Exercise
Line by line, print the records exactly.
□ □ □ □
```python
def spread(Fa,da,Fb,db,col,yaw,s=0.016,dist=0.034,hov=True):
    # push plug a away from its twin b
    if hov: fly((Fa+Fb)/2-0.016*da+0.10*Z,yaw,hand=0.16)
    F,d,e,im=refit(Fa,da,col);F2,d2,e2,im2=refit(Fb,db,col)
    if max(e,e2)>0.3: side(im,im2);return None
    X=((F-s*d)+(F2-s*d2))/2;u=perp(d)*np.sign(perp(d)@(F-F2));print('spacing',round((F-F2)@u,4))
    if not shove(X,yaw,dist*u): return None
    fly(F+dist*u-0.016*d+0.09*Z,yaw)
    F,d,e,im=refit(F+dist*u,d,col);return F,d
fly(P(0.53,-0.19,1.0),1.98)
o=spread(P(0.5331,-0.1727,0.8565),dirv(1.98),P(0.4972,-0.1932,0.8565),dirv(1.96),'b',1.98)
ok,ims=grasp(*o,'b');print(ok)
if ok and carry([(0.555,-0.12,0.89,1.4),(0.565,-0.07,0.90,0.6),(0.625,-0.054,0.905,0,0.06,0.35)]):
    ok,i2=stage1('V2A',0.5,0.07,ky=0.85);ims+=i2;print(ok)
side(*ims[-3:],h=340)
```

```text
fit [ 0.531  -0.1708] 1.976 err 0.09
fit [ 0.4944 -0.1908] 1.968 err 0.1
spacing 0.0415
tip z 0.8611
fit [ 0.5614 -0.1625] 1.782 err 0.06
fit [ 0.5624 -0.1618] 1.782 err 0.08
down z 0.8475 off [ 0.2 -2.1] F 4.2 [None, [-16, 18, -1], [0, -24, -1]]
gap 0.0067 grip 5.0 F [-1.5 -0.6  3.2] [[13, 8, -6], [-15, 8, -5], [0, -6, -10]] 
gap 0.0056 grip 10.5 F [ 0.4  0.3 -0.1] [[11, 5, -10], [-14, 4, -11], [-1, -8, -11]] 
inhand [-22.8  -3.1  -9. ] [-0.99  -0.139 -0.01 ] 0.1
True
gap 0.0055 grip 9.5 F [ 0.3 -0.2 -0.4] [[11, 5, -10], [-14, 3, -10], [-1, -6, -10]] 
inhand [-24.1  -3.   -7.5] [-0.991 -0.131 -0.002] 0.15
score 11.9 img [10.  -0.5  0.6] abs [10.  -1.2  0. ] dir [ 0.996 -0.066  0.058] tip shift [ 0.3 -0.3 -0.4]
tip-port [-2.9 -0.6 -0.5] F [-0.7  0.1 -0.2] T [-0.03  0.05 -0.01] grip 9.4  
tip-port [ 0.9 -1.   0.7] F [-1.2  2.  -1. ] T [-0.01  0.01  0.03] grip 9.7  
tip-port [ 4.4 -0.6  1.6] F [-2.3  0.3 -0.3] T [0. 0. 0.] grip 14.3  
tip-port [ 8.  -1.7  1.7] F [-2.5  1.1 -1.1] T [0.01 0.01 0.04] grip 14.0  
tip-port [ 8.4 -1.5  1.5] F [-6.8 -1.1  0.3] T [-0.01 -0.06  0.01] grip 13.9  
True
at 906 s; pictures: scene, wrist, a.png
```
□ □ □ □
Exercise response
```python
def spread(Fa,da,Fb,db,col,yaw,s=0.016,dist=0.034,hov=True):
    # push plug a away from its twin b
    if hov: fly((Fa+Fb)/2-0.016*da+0.10*Z,yaw,hand=0.16)
    F,d,e,im=refit(Fa,da,col);F2,d2,e2,im2=refit(Fb,db,col)
    if max(e,e2)>0.3: side(im,im2);return None
    X=((F-s*d)+(F2-s*d2))/2;u=perp(d)*np.sign(perp(d)@(F-F2));print('spacing',round((F-F2)@u,4))
    if not shove(X,yaw,dist*u): return None
    fly(F+dist*u-0.016*d+0.09*Z,yaw)
    F,d,e,im=refit(F+dist*u,d,col);return F,d
fly(P(0.53,-0.19,1.0),1.98)
o=spread(P(0.5331,-0.1727,0.8565),dirv(1.98),P(0.4972,-0.1932,0.8565),dirv(1.96),'b',1.98)
ok,ims=grasp(*o,'b');print(ok)
if ok and carry([(0.555,-0.12,0.89,1.4),(0.565,-0.07,0.90,0.6),(0.625,-0.054,0.905,0,0.06,0.35)]):
    ok,i2=stage1('V2A',0.5,0.07,ky=0.85);ims+=i2;print(ok)
side(*ims[-3:],h=340)
```

```text
fit [ 0.531  -0.1708] 1.976 err 0.09
fit [ 0.4944 -0.1908] 1.968 err 0.1
spacing 0.0415
tip z 0.8611
fit [ 0.5614 -0.1625] 1.782 err 0.06
fit [ 0.5624 -0.1618] 1.782 err 0.08
down z 0.8475 off [ 0.2 -2.1] F 4.2 [None, [-16, 18, -1], [0, -24, -1]]
gap 0.0067 grip 5.0 F [-1.5 -0.6  3.2] [[13, 8, -6], [-15, 8, -5], [0, -6, -10]] 
gap 0.0056 grip 10.5 F [ 0.4  0.3 -0.1] [[11, 5, -10], [-14, 4, -11], [-1, -8, -11]] 
inhand [-22.8  -3.1  -9. ] [-0.99  -0.139 -0.01 ] 0.1
True
gap 0.0055 grip 9.5 F [ 0.3 -0.2 -0.4] [[11, 5, -10], [-14, 3, -10], [-1, -6, -10]] 
inhand [-24.1  -3.   -7.5] [-0.991 -0.131 -0.002] 0.15
score 11.9 img [10.  -0.5  0.6] abs [10.  -1.2  0. ] dir [ 0.996 -0.066  0.058] tip shift [ 0.3 -0.3 -0.4]
tip-port [-2.9 -0.6 -0.5] F [-0.7  0.1 -0.2] T [-0.03  0.05 -0.01] grip 9.4  
tip-port [ 0.9 -1.   0.7] F [-1.2  2.  -1. ] T [-0.01  0.01  0.03] grip 9.7  
tip-port [ 4.4 -0.6  1.6] F [-2.3  0.3 -0.3] T [0. 0. 0.] grip 14.3  
tip-port [ 8.  -1.7  1.7] F [-2.5  1.1 -1.1] T [0.01 0.01 0.04] grip 14.0  
tip-port [ 8.4 -1.5  1.5] F [-6.8 -1.1  0.3] T [-0.01 -0.06  0.01] grip 13.9  
True
at 906 s; pictures: scene, wrist, a.png
```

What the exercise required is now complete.